The algorithm for identifying residential instability had the best overall performance, with a weighted average for precision, recall, and 1 score of 0.92, 0.84, and 0.92 for identifying patients with homelessness and 0.84, 0.82, and 0.79 for identifying patients with housing insecurity. Metrics for the food insecurity algorithm were high but the transportation issues algorithm was the lowest overall performing metric.
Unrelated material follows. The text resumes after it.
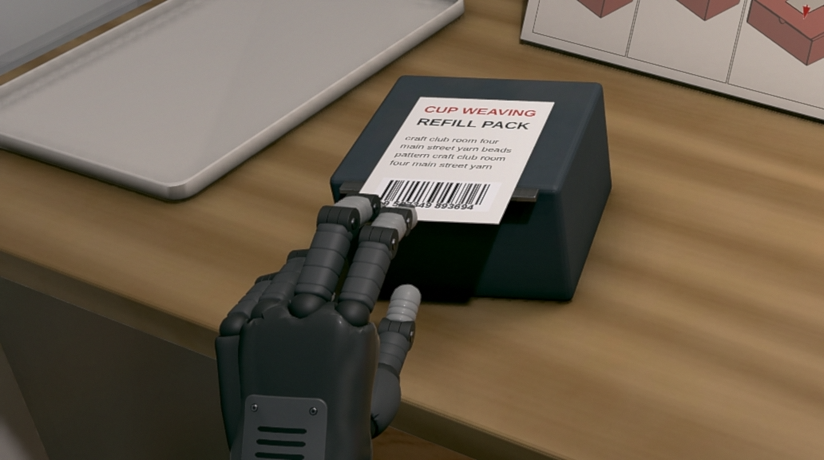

The NLP algorithm in identifying social needs at JHHS performed relatively well and would provide the opportunity for implementation in a healthcare system.
The NLP approach developed in this project could be adapted and potentially operationalized in the routine data processes of a healthcare system.
开发并测试一种可扩展、高性能且基于规则的模型,用于从电子健康记录(EHR)中的非结构化数据识别社会需求的3个主要领域(居住不稳定、粮食不安全和交通问题)。
我们纳入了2016年7月至2021年6月期间在约翰霍普金斯医疗系统(JHHS)接受治疗且年龄在18岁及以上、在研究期间其EHR中至少有1条非结构化(自由文本)记录的患者。我们使用手动词汇编纂和半自动词汇创建相结合的方法进行特征开发。我们针对每个社会需求领域使用2个关键词集开发了一个初始的基于规则的流程(匹配流程)。我们对不同的词汇进行基于规则的关键词匹配,并使用包含192名患者的注释数据集测试该算法。从一组专家确定的关键词开始,我们通过评估在标记数据集中识别出的假阳性和假阴性来测试调整情况。我们使用精确率、召回率和F1分数来评估算法的性能。
识别居住不稳定的算法总体性能最佳,识别无家可归患者时精确率、召回率和F1分数的加权平均值分别为0.92、0.84和0.92,识别住房不安全患者时分别为0.84、0.82和0.79。粮食不安全算法的指标较高,但交通问题算法的总体性能指标最低。
JHHS中用于识别社会需求的自然语言处理算法表现相对较好,将为在医疗系统中实施提供机会。
本项目开发的自然语言处理方法可在医疗系统的常规数据流程中进行调整并可能投入使用。